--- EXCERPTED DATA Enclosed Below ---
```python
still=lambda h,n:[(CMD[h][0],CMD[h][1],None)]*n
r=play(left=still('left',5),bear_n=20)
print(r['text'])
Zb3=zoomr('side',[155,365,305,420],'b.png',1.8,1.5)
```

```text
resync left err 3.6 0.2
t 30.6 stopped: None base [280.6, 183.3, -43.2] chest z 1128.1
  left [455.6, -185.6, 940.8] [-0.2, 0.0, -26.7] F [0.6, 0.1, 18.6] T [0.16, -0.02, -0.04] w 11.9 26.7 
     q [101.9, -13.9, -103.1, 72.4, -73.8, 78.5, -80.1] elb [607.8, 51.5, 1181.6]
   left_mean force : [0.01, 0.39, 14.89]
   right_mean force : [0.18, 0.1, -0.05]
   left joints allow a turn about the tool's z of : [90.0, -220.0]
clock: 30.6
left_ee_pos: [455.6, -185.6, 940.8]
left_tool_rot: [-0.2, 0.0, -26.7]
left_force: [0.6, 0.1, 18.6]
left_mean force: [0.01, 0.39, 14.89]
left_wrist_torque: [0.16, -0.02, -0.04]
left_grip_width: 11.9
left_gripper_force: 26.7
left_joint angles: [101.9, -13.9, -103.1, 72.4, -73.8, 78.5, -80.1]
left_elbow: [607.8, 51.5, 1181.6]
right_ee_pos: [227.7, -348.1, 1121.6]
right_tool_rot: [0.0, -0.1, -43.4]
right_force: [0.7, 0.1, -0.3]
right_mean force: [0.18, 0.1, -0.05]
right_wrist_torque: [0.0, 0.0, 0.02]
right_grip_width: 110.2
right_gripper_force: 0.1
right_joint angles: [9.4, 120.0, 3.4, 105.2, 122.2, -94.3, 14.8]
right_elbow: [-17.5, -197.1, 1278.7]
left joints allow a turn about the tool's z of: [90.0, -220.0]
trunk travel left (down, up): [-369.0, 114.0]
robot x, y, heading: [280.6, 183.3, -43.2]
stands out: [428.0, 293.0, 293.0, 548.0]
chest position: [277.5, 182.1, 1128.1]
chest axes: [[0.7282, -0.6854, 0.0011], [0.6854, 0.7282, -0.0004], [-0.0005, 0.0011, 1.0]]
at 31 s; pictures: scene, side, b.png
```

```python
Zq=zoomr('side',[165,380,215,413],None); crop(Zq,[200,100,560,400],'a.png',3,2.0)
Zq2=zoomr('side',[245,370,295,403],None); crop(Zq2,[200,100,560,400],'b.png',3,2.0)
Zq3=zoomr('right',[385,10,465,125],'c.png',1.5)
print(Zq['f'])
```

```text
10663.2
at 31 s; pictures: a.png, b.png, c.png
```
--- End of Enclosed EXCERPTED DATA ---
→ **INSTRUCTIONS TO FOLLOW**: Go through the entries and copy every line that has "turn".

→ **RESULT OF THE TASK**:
   left joints allow a turn about the tool's z of : [90.0, -220.0]
left joints allow a turn about the tool's z of: [90.0, -220.0]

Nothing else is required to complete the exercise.